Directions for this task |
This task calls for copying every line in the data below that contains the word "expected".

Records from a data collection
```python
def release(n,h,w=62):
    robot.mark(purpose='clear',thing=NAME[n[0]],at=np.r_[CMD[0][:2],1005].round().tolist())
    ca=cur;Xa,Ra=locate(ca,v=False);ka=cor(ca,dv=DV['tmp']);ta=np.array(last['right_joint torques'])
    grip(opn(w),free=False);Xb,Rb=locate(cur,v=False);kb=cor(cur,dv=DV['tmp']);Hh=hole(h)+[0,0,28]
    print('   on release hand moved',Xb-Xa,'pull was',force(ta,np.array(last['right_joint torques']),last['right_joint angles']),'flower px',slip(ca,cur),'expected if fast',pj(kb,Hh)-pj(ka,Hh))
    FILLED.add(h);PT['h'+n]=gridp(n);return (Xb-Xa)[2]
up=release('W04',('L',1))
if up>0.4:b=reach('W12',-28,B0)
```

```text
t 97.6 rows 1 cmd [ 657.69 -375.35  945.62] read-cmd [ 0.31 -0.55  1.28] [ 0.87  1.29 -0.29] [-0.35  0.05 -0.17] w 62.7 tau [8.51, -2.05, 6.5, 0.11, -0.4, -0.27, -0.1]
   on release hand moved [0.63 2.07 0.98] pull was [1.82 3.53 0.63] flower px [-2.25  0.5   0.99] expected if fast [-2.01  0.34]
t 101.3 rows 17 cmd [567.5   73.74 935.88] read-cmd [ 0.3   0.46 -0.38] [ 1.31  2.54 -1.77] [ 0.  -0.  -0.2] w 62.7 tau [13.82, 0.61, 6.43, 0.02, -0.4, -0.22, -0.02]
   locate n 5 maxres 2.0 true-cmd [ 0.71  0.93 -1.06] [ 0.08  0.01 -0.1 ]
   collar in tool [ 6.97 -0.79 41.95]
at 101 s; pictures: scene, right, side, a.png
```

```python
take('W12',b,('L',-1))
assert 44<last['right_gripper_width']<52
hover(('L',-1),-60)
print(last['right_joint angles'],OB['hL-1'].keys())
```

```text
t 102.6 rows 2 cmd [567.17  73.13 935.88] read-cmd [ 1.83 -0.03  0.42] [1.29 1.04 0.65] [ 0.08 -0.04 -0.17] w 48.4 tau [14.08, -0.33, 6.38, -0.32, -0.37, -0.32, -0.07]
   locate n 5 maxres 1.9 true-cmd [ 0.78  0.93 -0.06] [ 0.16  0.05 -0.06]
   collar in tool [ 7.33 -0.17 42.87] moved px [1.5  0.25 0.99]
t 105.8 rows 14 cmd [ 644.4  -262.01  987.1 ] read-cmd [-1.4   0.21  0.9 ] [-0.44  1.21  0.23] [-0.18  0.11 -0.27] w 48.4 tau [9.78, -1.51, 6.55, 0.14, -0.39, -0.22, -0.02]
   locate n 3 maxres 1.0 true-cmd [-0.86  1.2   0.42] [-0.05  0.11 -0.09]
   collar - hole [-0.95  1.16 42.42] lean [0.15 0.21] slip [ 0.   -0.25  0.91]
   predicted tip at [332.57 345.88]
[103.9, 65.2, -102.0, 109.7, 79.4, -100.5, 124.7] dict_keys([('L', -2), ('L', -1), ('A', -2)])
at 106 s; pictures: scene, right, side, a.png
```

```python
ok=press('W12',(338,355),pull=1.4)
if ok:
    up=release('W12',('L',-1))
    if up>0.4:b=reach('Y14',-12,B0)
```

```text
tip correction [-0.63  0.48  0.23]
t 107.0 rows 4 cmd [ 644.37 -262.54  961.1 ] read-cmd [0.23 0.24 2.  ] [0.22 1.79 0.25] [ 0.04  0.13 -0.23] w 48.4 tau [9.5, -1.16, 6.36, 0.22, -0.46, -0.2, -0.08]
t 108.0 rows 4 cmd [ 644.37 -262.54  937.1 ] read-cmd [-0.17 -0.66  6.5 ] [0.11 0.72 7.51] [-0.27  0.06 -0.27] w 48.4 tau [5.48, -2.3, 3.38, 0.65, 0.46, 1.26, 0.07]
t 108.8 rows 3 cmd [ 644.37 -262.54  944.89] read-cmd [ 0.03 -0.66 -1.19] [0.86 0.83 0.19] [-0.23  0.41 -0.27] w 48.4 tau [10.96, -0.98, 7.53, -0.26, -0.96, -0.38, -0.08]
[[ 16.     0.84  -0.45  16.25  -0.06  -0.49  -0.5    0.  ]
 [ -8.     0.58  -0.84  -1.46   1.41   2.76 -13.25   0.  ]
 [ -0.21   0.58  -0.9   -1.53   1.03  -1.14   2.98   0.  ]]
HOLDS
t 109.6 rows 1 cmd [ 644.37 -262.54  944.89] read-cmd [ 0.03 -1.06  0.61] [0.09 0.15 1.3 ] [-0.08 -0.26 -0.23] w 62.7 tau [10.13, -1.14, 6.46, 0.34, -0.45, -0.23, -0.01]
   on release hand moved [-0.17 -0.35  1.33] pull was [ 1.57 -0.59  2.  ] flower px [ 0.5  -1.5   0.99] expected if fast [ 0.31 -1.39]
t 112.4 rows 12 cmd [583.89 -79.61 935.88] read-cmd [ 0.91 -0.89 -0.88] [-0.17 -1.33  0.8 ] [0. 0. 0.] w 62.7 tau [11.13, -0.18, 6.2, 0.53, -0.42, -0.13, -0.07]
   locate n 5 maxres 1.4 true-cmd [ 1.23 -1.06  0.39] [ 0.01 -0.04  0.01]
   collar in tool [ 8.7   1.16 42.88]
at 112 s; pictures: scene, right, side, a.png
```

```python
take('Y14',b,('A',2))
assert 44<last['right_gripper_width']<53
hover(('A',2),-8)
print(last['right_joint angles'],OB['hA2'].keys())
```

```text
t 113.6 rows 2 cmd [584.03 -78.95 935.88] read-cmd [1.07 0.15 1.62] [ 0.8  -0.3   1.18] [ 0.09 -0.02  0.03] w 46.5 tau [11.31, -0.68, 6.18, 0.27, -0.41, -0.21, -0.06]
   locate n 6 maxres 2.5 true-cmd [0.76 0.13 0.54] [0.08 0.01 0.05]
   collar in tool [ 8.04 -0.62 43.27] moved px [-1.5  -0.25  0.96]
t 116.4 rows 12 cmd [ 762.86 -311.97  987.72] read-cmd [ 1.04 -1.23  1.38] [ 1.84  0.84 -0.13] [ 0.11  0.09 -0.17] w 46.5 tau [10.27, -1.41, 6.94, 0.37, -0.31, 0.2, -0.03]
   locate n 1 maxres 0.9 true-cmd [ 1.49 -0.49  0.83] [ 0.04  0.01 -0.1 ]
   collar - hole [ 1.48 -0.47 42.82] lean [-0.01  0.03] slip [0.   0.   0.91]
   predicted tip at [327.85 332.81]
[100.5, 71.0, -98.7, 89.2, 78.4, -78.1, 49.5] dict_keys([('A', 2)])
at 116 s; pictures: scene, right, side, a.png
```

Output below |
    print('   on release hand moved',Xb-Xa,'pull was',force(ta,np.array(last['right_joint torques']),last['right_joint angles']),'flower px',slip(ca,cur),'expected if fast',pj(kb,Hh)-pj(ka,Hh))
   on release hand moved [0.63 2.07 0.98] pull was [1.82 3.53 0.63] flower px [-2.25  0.5   0.99] expected if fast [-2.01  0.34]
   on release hand moved [-0.17 -0.35  1.33] pull was [ 1.57 -0.59  2.  ] flower px [ 0.5  -1.5   0.99] expected if fast [ 0.31 -1.39]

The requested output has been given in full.